Conventional Amphotericin B (deoxycholate) as a prolonged IV infusion through a central venous catheter or PICC; closely monitor kidney function and electrolytes during treatment

o Reconstitute in water for injection, and dilute in 5% dextrose (do not use normal saline/Ringer’s lactate); start with test dose: 1 mg IV infusion over 20-30 min

o Loading dose: 0.25–0.5 mg/kg IV infused over 2-6 hours; gradually increase by 0.25 mg-increments/day to reach maintenance dose: 1–1.5 mg/kg/day

Liposomal Amphotericin B or Amphotericin lipid complex, if available; prolonged infusion over 2–3hours through a central venous catheter or PICC and closely monitoring KFT and electrolytes

o Reconstitute in water for injection, and dilute in 5% dextrose (do not use normal saline/Ringer’s lactate); start full dose from first day; 5 mg/kg/day (10 mg/kg/day in case of CNS involvement)

o Continue till a favourable response is achieved which may take 3-6 weeks following which step down to oral Posaconazole (delayed release tablets, children ≥3 years and adolescents ≤17 years: 5-7 mg/kg/dose twice daily on day 1, followed by 5 to 7 mg/kg/dose daily) or Isavuconazole (not approved below 18 years of age, however if required to be given, the dose for weight >30kg: 200 mg 1 tablet 3 times daily for 2 days followed by 200 mg daily, <30kg: half the dose for >30 kg children) may have to be taken for prolonged period as per advice of pediatrician

Posaconazole should be given as salvage therapy in cases who cannot be given Amphotericin B

o Injection IV

Children <11 years: loading dose: 7-12 mg/kg/dose IV twice on the first day and maintenance dose: 7-12 mg/kg IV once a day, starting on second day (max: 300 mg/dose)

Adolescents: 300 mg IV twice on the first day and maintenance dose 300 mg IV once a day, starting on the second day

o Oral delayed release tablets (100 mg) and Oral Suspension (for infants and smaller children) To be administered with fatty food:

o Oral delayed release tablets : Children 7 to 12 years: initial dose: 200 mg/dose thrice daily; maximum dose: 800 mg/day

Adolescents: 300 mg/dose twice on day 1, followed by 300 mg/dose once daily

o Oral suspension (for infants and children) as syrup in a strength of 40 mg/ml.

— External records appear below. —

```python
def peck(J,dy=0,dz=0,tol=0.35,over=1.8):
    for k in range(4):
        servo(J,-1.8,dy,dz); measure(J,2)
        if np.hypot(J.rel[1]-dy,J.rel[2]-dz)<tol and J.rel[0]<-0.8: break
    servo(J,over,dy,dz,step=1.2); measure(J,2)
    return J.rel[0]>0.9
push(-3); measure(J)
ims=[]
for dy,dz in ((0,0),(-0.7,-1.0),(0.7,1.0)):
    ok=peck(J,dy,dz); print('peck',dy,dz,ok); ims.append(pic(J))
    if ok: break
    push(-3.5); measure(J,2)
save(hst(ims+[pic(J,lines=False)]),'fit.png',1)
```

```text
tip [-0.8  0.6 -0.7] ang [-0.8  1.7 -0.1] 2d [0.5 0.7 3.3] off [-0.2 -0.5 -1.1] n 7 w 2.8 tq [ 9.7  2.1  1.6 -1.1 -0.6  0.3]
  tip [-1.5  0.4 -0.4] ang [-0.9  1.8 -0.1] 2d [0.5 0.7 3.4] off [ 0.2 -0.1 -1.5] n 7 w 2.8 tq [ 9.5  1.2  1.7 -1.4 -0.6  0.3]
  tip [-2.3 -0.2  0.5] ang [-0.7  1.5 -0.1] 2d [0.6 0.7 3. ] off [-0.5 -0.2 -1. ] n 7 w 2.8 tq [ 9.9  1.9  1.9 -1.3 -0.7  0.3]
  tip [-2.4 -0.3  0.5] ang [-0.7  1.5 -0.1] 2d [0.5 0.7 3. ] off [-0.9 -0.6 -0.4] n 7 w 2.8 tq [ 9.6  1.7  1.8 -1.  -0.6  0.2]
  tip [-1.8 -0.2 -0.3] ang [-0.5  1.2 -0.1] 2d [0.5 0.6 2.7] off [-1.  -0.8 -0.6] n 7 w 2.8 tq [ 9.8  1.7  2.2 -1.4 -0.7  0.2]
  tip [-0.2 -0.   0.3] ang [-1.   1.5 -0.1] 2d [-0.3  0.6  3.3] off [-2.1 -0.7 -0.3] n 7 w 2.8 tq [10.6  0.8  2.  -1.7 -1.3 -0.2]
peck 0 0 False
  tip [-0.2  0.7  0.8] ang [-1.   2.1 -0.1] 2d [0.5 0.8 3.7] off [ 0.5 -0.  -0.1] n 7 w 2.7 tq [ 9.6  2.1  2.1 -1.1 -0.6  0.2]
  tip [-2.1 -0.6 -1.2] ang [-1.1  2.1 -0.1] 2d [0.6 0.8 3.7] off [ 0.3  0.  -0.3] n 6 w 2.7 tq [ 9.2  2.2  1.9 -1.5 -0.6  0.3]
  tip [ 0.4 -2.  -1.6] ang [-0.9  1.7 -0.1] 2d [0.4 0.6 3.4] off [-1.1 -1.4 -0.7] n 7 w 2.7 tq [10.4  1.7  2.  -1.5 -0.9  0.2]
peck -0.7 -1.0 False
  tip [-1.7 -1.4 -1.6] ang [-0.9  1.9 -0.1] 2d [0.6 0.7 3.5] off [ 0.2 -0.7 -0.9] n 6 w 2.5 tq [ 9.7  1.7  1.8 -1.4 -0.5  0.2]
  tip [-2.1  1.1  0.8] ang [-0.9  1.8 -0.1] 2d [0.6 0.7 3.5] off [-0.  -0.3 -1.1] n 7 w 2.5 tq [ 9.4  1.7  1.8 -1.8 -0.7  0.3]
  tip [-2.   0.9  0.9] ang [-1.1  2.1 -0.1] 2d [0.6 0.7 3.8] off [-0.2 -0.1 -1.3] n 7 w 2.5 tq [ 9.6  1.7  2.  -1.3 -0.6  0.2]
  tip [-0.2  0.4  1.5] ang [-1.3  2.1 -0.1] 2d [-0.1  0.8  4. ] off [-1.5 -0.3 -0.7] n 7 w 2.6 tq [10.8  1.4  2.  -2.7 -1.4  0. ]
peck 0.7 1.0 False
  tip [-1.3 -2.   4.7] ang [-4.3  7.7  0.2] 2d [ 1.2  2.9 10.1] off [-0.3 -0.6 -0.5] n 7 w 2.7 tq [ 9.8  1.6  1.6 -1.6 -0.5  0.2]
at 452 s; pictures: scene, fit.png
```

The recommended dose for children with body weight <34 kg is 4.5 to 6 mg/kg/dose 4 times daily; maximum dose 800 mg/day. For those children and adolescents with body weights >34 kg the dose is 200 mg/dose 3 times daily (maximum 200 mg 4 times a day)

Treatment has to be continued until resolution of clinical signs and symptoms as well as radiological
signs of active disease; and may have to be given for quite a long period of time.